Wednesday 28 May 2014

THE DEARTH OF GENIUS.

Detractors of the age (writes the London "Nation") think it a telling argument to refer us "back to the seventies," asking what men we have to set against the giants of those days. In poetry they ask us, "Where is your Tennyson and Browning, your coming Swinburne, your Matthew Arnold?" "What theologians to-day can rank with Newman, Stanley, Lightfoot, Martineau, or Manning? What historians with Freeman, Froude, and J. R. Green? What essayists with Carlyle and Ruskin? Among general thinkers or philosophers, whom will you match against Mill, Spencer, or T. H. Green? In this boasted age of science, who stands out as did Darwin, Huxley, Tyndall, 30 years ago? Even in the novel whom will you pit against the George Eliot, Dickens, Meredith, of the last generation?" And so they brandish in the world of politics the names of Gladstone and Disraeli, in art those of Rosetti and Burne-Jones, and  repeat in ever-growing confidence their challenge.   

The great men of the seventies carried a certain real distinction of personality, an inspiration of expression, which no body of men of similar influence and authority carry now. Poets, artists, essayists, scientists, were in large measure the conscious prophets or interpreters of new, large transforming ideas, the quick fruitage of recent discovery and audacious speculation in 50 new fields. It was a time of Pisgah views, of swift, unfolding visions and transformations, which furnished strong nourishment and splendid inspiration to men of quick imagining and popular sympathies.
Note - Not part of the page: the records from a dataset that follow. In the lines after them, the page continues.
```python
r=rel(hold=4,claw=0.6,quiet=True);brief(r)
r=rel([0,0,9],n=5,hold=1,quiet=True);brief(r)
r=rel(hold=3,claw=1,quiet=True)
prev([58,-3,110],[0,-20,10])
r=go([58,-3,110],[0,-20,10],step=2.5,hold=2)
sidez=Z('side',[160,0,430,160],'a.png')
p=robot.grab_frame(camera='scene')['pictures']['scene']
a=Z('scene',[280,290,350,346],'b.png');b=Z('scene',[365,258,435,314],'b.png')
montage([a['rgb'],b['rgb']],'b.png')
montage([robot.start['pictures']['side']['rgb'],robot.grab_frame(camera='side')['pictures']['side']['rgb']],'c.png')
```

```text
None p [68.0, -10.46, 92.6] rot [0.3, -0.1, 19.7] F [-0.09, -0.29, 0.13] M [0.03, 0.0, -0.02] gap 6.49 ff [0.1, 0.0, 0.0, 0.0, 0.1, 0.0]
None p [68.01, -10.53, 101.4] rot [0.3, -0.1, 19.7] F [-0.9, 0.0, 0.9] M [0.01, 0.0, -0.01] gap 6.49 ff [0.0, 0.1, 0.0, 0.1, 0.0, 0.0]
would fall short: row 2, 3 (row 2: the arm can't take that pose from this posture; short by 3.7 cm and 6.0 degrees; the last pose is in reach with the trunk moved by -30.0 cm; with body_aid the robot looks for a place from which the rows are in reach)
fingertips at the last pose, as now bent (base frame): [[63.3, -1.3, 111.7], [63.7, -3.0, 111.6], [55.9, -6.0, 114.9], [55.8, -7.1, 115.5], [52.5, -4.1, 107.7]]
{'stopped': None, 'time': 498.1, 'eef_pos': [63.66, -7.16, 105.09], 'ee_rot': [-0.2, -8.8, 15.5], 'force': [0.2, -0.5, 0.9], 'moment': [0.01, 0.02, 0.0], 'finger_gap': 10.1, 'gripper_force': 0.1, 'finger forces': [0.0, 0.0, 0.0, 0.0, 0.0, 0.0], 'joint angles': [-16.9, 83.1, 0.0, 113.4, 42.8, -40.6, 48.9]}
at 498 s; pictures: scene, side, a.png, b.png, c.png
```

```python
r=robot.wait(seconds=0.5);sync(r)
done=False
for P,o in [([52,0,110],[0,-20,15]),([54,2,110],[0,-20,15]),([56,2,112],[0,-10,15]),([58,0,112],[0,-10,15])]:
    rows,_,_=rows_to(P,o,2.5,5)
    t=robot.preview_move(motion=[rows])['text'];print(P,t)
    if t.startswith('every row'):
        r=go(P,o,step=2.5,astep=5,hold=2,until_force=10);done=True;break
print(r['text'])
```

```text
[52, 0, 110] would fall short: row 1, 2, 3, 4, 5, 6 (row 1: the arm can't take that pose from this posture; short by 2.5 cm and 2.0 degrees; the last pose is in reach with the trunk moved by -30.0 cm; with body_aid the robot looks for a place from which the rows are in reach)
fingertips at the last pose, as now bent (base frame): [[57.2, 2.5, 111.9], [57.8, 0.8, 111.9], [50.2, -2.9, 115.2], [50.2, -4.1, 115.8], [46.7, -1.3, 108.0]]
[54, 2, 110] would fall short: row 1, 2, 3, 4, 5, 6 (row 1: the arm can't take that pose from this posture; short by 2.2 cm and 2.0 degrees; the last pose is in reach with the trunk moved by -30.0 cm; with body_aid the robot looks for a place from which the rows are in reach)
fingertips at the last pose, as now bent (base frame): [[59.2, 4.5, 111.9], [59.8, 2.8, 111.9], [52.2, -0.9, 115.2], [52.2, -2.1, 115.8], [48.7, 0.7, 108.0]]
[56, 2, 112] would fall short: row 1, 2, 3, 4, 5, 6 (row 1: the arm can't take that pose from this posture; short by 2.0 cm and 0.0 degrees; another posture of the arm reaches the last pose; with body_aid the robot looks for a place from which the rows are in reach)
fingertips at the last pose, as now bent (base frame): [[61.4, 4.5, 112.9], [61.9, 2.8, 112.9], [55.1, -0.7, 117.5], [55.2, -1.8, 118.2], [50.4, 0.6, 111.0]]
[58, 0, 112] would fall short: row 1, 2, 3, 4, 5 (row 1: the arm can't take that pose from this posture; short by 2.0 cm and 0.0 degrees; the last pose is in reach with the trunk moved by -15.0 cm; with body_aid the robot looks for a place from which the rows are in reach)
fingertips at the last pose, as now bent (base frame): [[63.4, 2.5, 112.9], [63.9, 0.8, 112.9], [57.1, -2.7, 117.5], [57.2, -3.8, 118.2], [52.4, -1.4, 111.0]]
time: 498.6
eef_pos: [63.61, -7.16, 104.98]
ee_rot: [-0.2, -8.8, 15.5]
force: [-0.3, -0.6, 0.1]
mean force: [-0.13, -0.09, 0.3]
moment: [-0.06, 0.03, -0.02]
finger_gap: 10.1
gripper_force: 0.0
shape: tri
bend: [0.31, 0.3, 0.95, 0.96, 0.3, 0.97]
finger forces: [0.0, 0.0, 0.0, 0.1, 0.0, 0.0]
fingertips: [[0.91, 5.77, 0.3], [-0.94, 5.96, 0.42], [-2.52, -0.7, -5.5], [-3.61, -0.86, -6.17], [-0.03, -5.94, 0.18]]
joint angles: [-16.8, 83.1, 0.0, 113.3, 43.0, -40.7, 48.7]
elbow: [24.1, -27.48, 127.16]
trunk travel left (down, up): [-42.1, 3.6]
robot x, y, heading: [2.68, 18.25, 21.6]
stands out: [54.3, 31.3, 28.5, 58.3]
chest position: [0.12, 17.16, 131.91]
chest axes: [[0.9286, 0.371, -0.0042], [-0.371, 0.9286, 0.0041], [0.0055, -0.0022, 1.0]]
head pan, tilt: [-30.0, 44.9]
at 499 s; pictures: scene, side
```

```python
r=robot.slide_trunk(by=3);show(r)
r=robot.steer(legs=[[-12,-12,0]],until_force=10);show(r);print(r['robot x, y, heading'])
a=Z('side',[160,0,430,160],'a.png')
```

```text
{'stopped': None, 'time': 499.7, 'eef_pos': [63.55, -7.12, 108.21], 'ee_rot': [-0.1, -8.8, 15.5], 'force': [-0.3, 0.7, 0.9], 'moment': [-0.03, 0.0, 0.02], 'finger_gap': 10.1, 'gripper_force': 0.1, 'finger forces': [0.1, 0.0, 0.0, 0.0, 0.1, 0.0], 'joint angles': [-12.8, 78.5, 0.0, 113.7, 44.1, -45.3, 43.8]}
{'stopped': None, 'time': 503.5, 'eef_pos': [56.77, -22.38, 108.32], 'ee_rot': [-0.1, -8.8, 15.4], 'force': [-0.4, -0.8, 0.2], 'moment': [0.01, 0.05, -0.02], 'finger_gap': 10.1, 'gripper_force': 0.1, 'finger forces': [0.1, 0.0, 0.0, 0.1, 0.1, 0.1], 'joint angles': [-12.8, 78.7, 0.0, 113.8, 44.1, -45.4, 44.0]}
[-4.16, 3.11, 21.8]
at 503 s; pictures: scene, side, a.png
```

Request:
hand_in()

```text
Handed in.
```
The early intellectual and emotional operation of the new scientific and critical ideas was liberative and thaumaturgic; the extension of the reign of law into human history, the doctrines of the conservation of energy and correlation of physical forces, the great conception of scientific evolution, still lay in a vague plaster shape, rich material for the poetic eloquence of an "In Memoriam" or a "Belfast Address."

Such oracles are now dumb, and it is their trumpet notes we miss not only among the poets of our time, but among the statesmen, scientists, and reformers. The great liberative and stimulative thoughts of a generation ago seem to have become conservative and restrictive, almost paralysing influences of to-day. This is partly what is meant by saying that we live in a too critical age. It is not merely the evident breakdown of old orthodoxies in religion, politics, and general thought, but the rapid subsidence of the early effervescence of the new formative ideas. Science seems to have over-mechanised our thinking and our outlook upon life, as it has our industries; the glow and inspiration has died out of the new thought, and have left a dull heritage of semi-fatalistic formulae, breeding excessive caution, and imposing the intellectual duty of going slow.

We are to-day cultivating, as the best fruit of modern culture, a type of broad-minded, shallow-feeling man and woman, who move with self-conscious slowness among the intricacies of life, shunning fanaticism and refusing to take risks. Many familiar features of our modern civilisation co-operate with this tendency, the growth of material comfort and security in an age of peace, strong governments, and economic advance. There is also the congestion of ideas and of information, pouring out upon the mind in ways that well nigh inhibit selection and preclude settled convictions upon issues of critical importance to the inner life. Such conditions are injurious to the emergence and free life of natural genius. Men bred in these intellectual preserves will not venture as boldly as their fathers into the wilds of life, they will be less eager and less able to "grasp the skirts of happy chance and breast the blows of circumstance" in following their star. It is the general recognition of these facts that leads not a few modern counsellors to urge, justly, if somewhat vaguely, that what is wanted is "a new religion." For most patent among our discouragements of effort is the gradual fading of practical faith. Not merely in the personal Providence of current theologies, but in the creative powers of man and the sustaining order of the universe.

Take the present case of politics as a signal example. Is it not evidently true that we can there do no great work because of our unbelief, and that the marking-time in most of our great humanitarian movements is primarily due to a want of confidence in man's mission in the universe? Not a few of our churches are alive to the torpor of our times, but their magical rites seem ineffectual for exorcising it. It may be perhaps, to a further, fuller, wiser science that we must first look for the new impulse which shall break the spell, revivify the dulled emotions, and kindle once more the live imaginations to great and spiritually fruitful endeavors.